Research
AI-driven decentralized energy systems, markets, and optimization.
My work integrates energy economics, multi-agent coordination, and grid-aware decision systems—bridging future electricity markets with technical grid realities.
AI-driven local energy markets
Hierarchical clearing, fairness & welfare matching, hybrid auctions, dynamic pricing, and distributed optimization for consumer-centric market design.
Multi-agent systems for coordination
Autonomous agents for bidding, negotiation, learning market patterns, forecasting, and real-time coordination under technical and economic constraints.
Flexibility markets & grid-constrained optimization
Incentive design, congestion/voltage-aware activation, and verification of flexibility provision for DSOs, TSOs, and aggregators.
DER optimization (MPC/MILP)
Control and scheduling for batteries, PV, heat pumps, and industrial loads—cost-effective operation with grid-friendly behavior.
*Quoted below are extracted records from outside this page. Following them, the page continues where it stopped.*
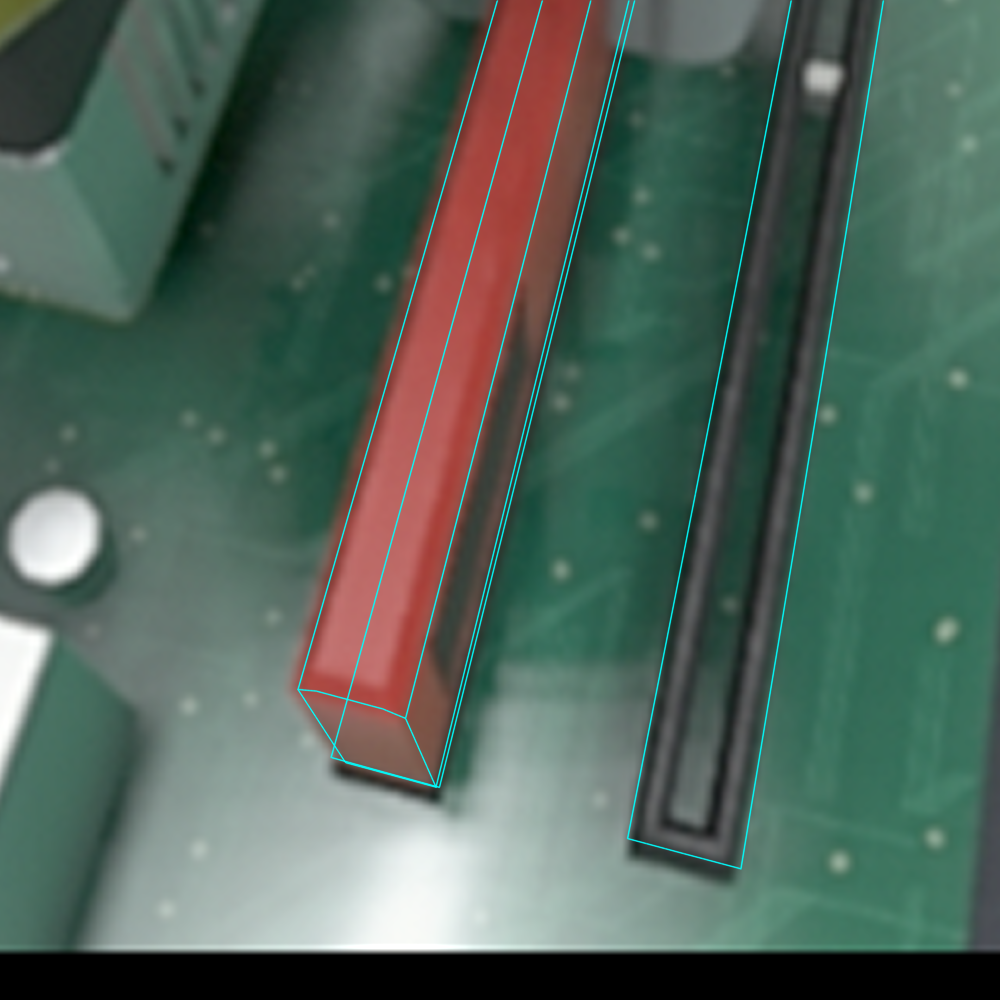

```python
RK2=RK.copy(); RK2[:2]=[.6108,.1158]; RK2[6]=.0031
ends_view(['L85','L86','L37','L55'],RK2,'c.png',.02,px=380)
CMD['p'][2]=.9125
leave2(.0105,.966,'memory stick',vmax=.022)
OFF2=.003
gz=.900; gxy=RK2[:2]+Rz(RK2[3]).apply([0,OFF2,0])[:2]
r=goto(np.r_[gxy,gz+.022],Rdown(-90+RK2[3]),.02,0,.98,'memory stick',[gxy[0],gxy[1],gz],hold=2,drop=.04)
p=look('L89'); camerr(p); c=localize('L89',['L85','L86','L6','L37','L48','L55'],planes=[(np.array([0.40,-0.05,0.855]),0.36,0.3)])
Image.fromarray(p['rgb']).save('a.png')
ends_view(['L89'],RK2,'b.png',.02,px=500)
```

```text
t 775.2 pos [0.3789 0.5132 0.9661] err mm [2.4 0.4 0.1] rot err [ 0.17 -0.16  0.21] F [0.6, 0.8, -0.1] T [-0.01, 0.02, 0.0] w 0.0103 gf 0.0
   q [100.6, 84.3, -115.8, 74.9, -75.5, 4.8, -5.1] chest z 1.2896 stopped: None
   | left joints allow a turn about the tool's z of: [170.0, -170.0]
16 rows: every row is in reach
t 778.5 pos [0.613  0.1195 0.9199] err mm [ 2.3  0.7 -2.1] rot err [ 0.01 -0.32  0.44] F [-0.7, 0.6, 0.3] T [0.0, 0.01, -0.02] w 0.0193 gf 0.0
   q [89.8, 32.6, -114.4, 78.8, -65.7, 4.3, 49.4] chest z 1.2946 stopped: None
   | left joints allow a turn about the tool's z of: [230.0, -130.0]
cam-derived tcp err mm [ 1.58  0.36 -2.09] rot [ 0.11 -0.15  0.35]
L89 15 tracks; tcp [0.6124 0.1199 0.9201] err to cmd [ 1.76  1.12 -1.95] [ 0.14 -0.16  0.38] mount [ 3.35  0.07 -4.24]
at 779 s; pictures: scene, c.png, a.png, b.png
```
BESS multi-market participation
Revenue stacking across day-ahead, intraday, balancing (FCR/aFRR/mFRR), flexibility, and local markets with degradation-aware strategies.
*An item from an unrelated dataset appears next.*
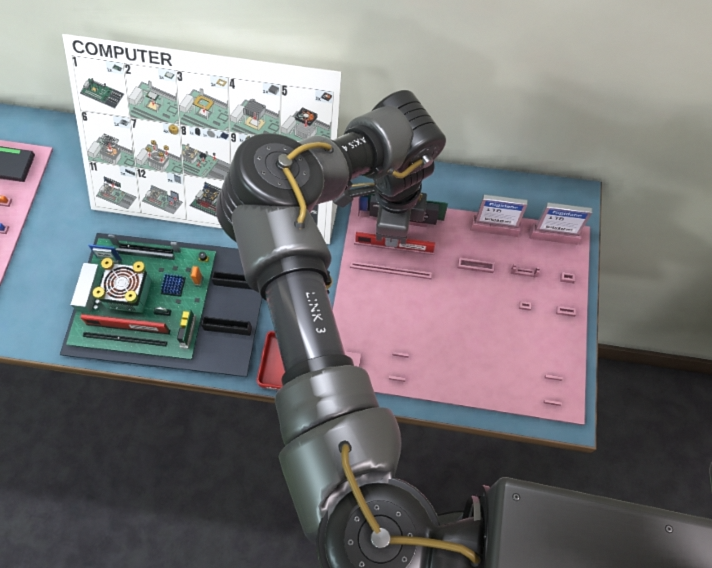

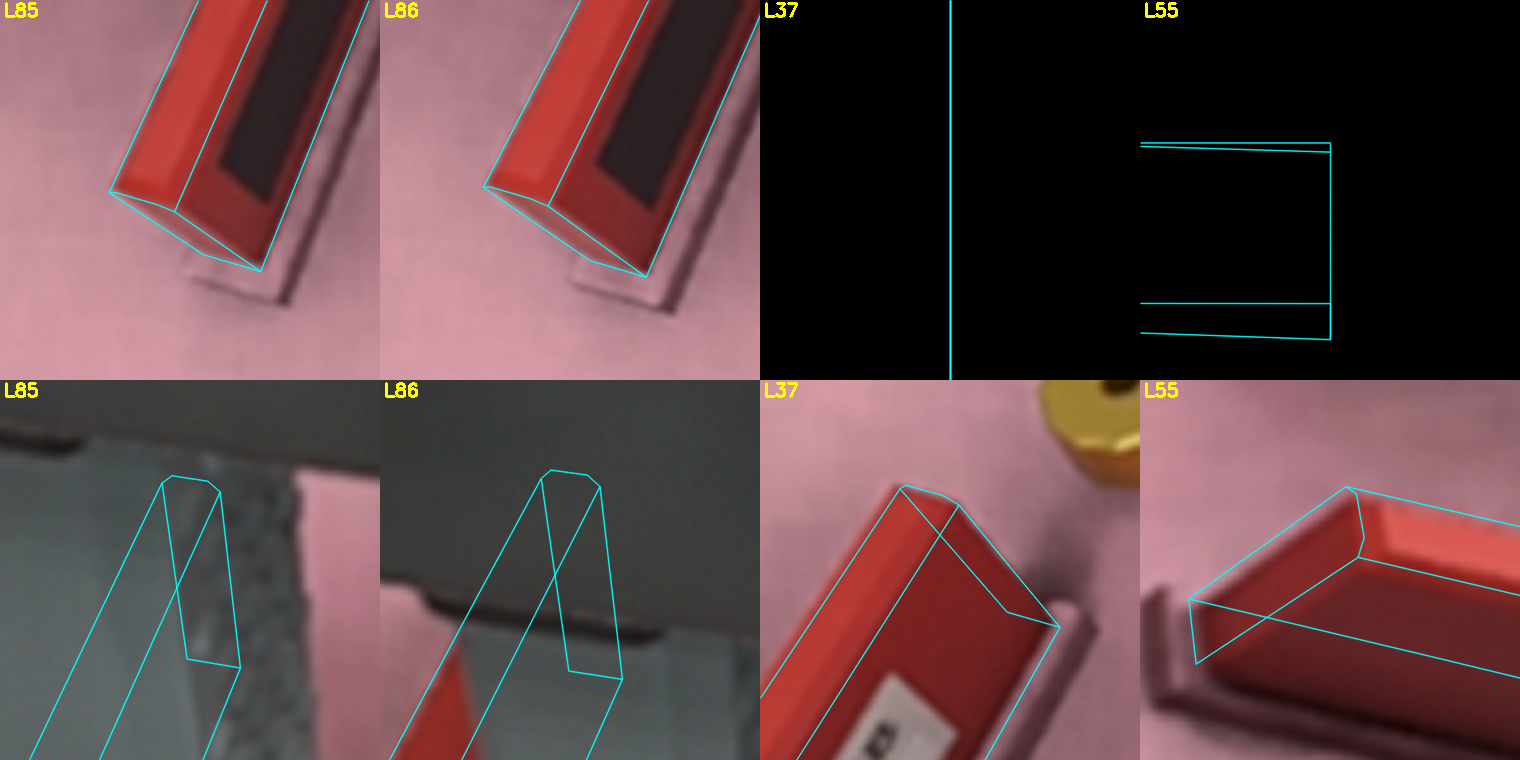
Virtual power plants & aggregator strategies
Architectures and algorithms that aggregate flexibility across assets and markets using AI-enhanced decision logic.
Integrated multi-market simulation (EUnix)
A multi-layer ecosystem connecting local markets → grid constraints → optimization engines → VPP strategies → wholesale/balancing participation.
Forecasting & reinforcement learning
LSTM/GRU forecasting, RL (Q-learning, DQN, PPO), and hybrid ML-optimization to support predictive market decisions under uncertainty.